Der Lichtkegel huschte über den aus festem Lehm bestehenden, staubigen Boden. Er war mit unendlich vielen Steinen übersät und Ronnie fragte sich, ob diese im Laufe der Jahre wohl aus der Decke herausgebröckelt waren. Ein Gefühl der Beklemmung stieg in ihm auf, als er darüber nachdachte, dass dieser alte Gang jederzeit einstürzen und ihn unter sich begraben konnte.
Wenn ich Glück habe, bin ich sofort tot. Wenn nicht, hocke ich hier in der Falle wie diese Bergleute in Südamerika. Nur, dass niemand weiß, dass ich überhaupt hier bin.

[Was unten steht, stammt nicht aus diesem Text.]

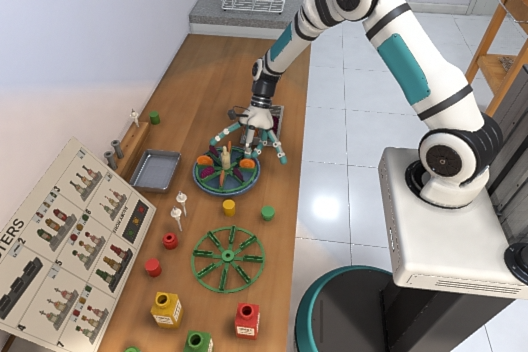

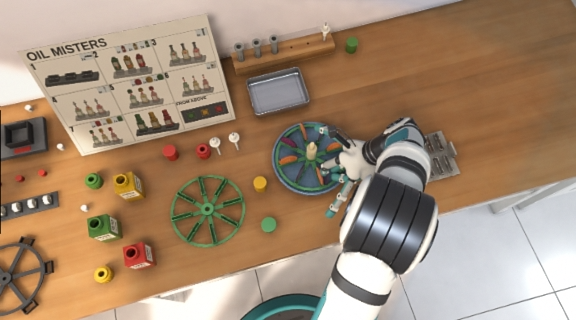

Plötzlich öffnete sich der Gang zu einer Kammer mit einem quadratischen Grundriss. Mit seiner Lampe leuchtete er die Wände ab und konnte kaum glauben, was er dort entdeckte. Auf insgesamt drei Ebenen waren Nischen in die steinernen Wände eingelassen worden, die ihn entfernt an Regale in einem Supermarkt erinnerten. Doch anstelle von Konserven, Kartons und Flaschen, wurde in ihnen etwas völlig anderes aufbewahrt.
Särge.
Ronnie fröstelte, als er die unheimliche Ansammlung genauer in Augenschien nahm. Es handelte sich ausnahmslos um einfachste Holzsärge, ohne jegliche Art von Verzierungen oder Beschlägen. Und noch etwas fiel im auf. Sie alle waren beängstigend klein.
Kindersärge. Scheiße, das sind Kindersärge.

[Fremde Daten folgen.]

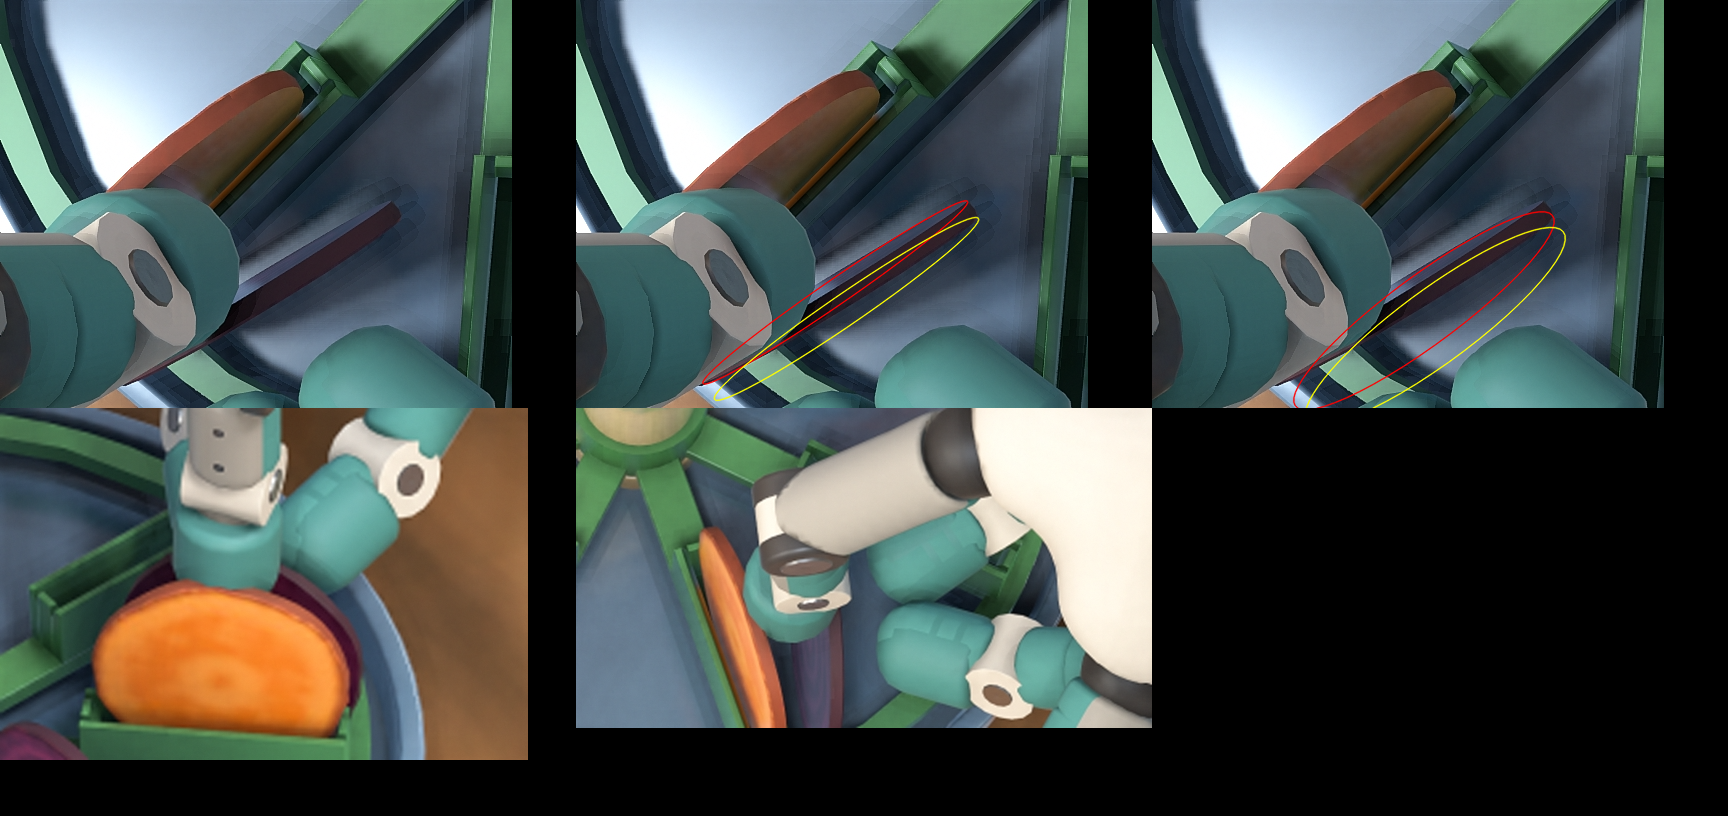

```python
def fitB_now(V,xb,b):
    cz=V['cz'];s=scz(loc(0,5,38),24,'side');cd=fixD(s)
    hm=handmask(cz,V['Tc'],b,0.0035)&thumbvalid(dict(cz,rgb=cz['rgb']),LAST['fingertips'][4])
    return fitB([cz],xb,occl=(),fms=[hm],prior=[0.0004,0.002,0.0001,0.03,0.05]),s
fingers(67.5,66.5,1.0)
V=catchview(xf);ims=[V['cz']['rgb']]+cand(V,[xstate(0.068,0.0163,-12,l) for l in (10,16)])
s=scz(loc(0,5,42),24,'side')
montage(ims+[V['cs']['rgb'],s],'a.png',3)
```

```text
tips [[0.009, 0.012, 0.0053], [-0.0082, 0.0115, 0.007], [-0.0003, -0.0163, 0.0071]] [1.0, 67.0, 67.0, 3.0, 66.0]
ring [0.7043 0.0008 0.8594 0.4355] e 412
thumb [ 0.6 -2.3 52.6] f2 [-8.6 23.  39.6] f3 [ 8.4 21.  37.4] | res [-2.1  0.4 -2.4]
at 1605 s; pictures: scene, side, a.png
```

Übelkeit stieg in ihm auf.
Umgehend verließ er die unheimliche Kammer durch einen Durchbruch auf der dem Eingang genau gegenüberliegenden Seite. Dahinter setzte sich der schmale Gang fort.
Er beschleunigte seine Schritte, blieb aber abrupt stehen, als im Licht der Lampe ein Loch im Boden erschien. Es zog sich beinahe über die komplette Breite des Ganges, nur an den Seiten blieb ein etwa fünfzehn Zentimeter breiter Rand.

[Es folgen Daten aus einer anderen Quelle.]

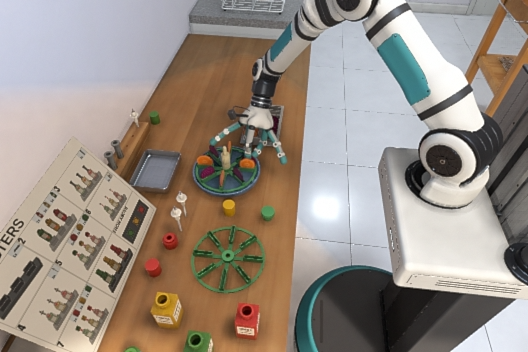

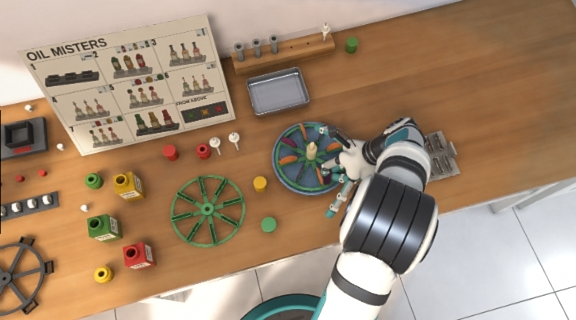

Vorsichtig trat er an das Loch und leuchtete hinein. Der Boden lag gut zwei Meter unter ihm. Auf der etwa zwei Quadratmeter großen Fläche lag ein viereckiges Gestell aus rostigem Metall. Seine Größe entsprach exakt der des Loches und in gleichmäßigen Abständen ragten angespitzte Metallstangen etwa einen halben Meter in die Höhe. Das Konstrukt erinnerte ihn an Fallen, die er vor einigen Monaten in einer Fernsehreportage über den Vietnamkrieg gesehen hatte. Vietkong-Kämpfer hatten dort offene Fallgruben im Dschungel ausgehoben, auf deren Boden sich senkrecht aufgerichtete Bambusspitzen befanden und die nur darauf warteten, dass ein unachtsamer US-Soldat hineinstürzte.
Schockiert betrachtete Ronnie die Grube. Der Schein seiner Lampe erfasste etwas weißes, das zwischen den tödlichen Spitzen lag.
Knochen.
Menschenknochen, wie Ronnie aufgrund des daneben liegenden Schädels vermutete. Aber etwas anderes schockierte ihn noch vielmehr.
Es war eine Puppe, die direkt neben einer winzigen, skelettierten Hand lag. Sie trug ein rosafarbenes Kleid und blickte mit schwarzen Knopfaugen direkt in den Strahl von Ronnies Lampe. Ihr roter Mund schien zu einem stummen Schrei geöffnet und auf ihrer Wange klaffte ein großes Loch. Vermutlich hatte sich eine Maus oder irgendein anderes Ungeziefer in dem weichen Puppenschädel eingenistet.